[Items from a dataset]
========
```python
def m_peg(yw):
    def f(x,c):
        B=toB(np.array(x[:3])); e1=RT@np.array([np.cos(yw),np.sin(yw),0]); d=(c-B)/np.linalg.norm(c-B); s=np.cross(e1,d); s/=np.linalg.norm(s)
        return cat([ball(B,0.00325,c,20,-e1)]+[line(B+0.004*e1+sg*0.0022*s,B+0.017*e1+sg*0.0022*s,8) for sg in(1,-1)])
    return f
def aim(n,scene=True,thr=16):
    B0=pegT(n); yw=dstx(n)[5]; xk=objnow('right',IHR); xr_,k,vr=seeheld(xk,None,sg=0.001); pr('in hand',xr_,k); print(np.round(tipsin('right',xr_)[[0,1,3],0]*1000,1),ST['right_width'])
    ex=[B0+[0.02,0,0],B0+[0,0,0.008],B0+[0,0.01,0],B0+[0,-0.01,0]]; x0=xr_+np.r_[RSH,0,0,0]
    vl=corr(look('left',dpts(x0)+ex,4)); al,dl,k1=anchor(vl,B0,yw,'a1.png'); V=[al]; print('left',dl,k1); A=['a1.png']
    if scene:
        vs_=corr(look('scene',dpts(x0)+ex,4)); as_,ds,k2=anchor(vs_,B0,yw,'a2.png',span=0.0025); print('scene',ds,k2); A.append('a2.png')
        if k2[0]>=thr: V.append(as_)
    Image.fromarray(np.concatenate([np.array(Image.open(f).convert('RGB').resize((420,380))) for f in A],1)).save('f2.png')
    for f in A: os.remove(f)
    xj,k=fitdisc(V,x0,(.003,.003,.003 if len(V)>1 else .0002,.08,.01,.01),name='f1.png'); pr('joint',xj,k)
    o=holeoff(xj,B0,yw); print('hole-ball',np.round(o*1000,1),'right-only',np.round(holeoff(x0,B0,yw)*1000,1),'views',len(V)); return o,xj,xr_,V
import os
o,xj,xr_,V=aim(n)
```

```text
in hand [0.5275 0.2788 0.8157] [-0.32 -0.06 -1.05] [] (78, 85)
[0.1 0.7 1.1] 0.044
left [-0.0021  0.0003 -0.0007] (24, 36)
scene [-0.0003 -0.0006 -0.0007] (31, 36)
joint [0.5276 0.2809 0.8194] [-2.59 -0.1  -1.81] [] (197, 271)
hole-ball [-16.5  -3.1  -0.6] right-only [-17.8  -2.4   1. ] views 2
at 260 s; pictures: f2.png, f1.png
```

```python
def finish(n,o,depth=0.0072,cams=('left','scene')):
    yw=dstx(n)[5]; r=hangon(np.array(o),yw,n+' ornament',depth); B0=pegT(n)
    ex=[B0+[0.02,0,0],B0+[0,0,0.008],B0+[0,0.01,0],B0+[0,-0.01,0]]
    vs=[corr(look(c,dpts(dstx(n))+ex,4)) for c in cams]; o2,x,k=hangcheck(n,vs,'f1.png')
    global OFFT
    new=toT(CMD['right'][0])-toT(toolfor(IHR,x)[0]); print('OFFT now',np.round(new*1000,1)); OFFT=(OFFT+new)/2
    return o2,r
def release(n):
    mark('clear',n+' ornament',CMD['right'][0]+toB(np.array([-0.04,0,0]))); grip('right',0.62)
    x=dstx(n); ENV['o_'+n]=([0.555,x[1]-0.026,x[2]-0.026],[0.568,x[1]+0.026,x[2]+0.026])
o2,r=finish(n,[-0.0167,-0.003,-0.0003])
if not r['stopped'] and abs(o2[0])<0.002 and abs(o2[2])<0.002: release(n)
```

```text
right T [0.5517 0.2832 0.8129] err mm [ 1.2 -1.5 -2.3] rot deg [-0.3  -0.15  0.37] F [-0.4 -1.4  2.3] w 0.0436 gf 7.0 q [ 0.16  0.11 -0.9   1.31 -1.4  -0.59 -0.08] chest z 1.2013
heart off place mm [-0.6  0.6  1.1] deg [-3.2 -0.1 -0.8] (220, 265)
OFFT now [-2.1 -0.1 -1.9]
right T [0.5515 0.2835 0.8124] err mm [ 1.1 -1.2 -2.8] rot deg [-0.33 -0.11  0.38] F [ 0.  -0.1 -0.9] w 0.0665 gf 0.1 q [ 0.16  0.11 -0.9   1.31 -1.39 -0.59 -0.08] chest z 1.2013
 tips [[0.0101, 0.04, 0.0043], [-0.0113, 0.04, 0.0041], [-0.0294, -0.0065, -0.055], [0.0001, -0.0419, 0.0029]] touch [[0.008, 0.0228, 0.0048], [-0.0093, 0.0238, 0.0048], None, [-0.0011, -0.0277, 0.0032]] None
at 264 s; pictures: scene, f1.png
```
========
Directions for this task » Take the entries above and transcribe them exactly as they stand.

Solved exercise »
```python
def m_peg(yw):
    def f(x,c):
        B=toB(np.array(x[:3])); e1=RT@np.array([np.cos(yw),np.sin(yw),0]); d=(c-B)/np.linalg.norm(c-B); s=np.cross(e1,d); s/=np.linalg.norm(s)
        return cat([ball(B,0.00325,c,20,-e1)]+[line(B+0.004*e1+sg*0.0022*s,B+0.017*e1+sg*0.0022*s,8) for sg in(1,-1)])
    return f
def aim(n,scene=True,thr=16):
    B0=pegT(n); yw=dstx(n)[5]; xk=objnow('right',IHR); xr_,k,vr=seeheld(xk,None,sg=0.001); pr('in hand',xr_,k); print(np.round(tipsin('right',xr_)[[0,1,3],0]*1000,1),ST['right_width'])
    ex=[B0+[0.02,0,0],B0+[0,0,0.008],B0+[0,0.01,0],B0+[0,-0.01,0]]; x0=xr_+np.r_[RSH,0,0,0]
    vl=corr(look('left',dpts(x0)+ex,4)); al,dl,k1=anchor(vl,B0,yw,'a1.png'); V=[al]; print('left',dl,k1); A=['a1.png']
    if scene:
        vs_=corr(look('scene',dpts(x0)+ex,4)); as_,ds,k2=anchor(vs_,B0,yw,'a2.png',span=0.0025); print('scene',ds,k2); A.append('a2.png')
        if k2[0]>=thr: V.append(as_)
    Image.fromarray(np.concatenate([np.array(Image.open(f).convert('RGB').resize((420,380))) for f in A],1)).save('f2.png')
    for f in A: os.remove(f)
    xj,k=fitdisc(V,x0,(.003,.003,.003 if len(V)>1 else .0002,.08,.01,.01),name='f1.png'); pr('joint',xj,k)
    o=holeoff(xj,B0,yw); print('hole-ball',np.round(o*1000,1),'right-only',np.round(holeoff(x0,B0,yw)*1000,1),'views',len(V)); return o,xj,xr_,V
import os
o,xj,xr_,V=aim(n)
```

```text
in hand [0.5275 0.2788 0.8157] [-0.32 -0.06 -1.05] [] (78, 85)
[0.1 0.7 1.1] 0.044
left [-0.0021  0.0003 -0.0007] (24, 36)
scene [-0.0003 -0.0006 -0.0007] (31, 36)
joint [0.5276 0.2809 0.8194] [-2.59 -0.1  -1.81] [] (197, 271)
hole-ball [-16.5  -3.1  -0.6] right-only [-17.8  -2.4   1. ] views 2
at 260 s; pictures: f2.png, f1.png
```

```python
def finish(n,o,depth=0.0072,cams=('left','scene')):
    yw=dstx(n)[5]; r=hangon(np.array(o),yw,n+' ornament',depth); B0=pegT(n)
    ex=[B0+[0.02,0,0],B0+[0,0,0.008],B0+[0,0.01,0],B0+[0,-0.01,0]]
    vs=[corr(look(c,dpts(dstx(n))+ex,4)) for c in cams]; o2,x,k=hangcheck(n,vs,'f1.png')
    global OFFT
    new=toT(CMD['right'][0])-toT(toolfor(IHR,x)[0]); print('OFFT now',np.round(new*1000,1)); OFFT=(OFFT+new)/2
    return o2,r
def release(n):
    mark('clear',n+' ornament',CMD['right'][0]+toB(np.array([-0.04,0,0]))); grip('right',0.62)
    x=dstx(n); ENV['o_'+n]=([0.555,x[1]-0.026,x[2]-0.026],[0.568,x[1]+0.026,x[2]+0.026])
o2,r=finish(n,[-0.0167,-0.003,-0.0003])
if not r['stopped'] and abs(o2[0])<0.002 and abs(o2[2])<0.002: release(n)
```

```text
right T [0.5517 0.2832 0.8129] err mm [ 1.2 -1.5 -2.3] rot deg [-0.3  -0.15  0.37] F [-0.4 -1.4  2.3] w 0.0436 gf 7.0 q [ 0.16  0.11 -0.9   1.31 -1.4  -0.59 -0.08] chest z 1.2013
heart off place mm [-0.6  0.6  1.1] deg [-3.2 -0.1 -0.8] (220, 265)
OFFT now [-2.1 -0.1 -1.9]
right T [0.5515 0.2835 0.8124] err mm [ 1.1 -1.2 -2.8] rot deg [-0.33 -0.11  0.38] F [ 0.  -0.1 -0.9] w 0.0665 gf 0.1 q [ 0.16  0.11 -0.9   1.31 -1.39 -0.59 -0.08] chest z 1.2013
 tips [[0.0101, 0.04, 0.0043], [-0.0113, 0.04, 0.0041], [-0.0294, -0.0065, -0.055], [0.0001, -0.0419, 0.0029]] touch [[0.008, 0.0228, 0.0048], [-0.0093, 0.0238, 0.0048], None, [-0.0011, -0.0277, 0.0032]] None
at 264 s; pictures: scene, f1.png
```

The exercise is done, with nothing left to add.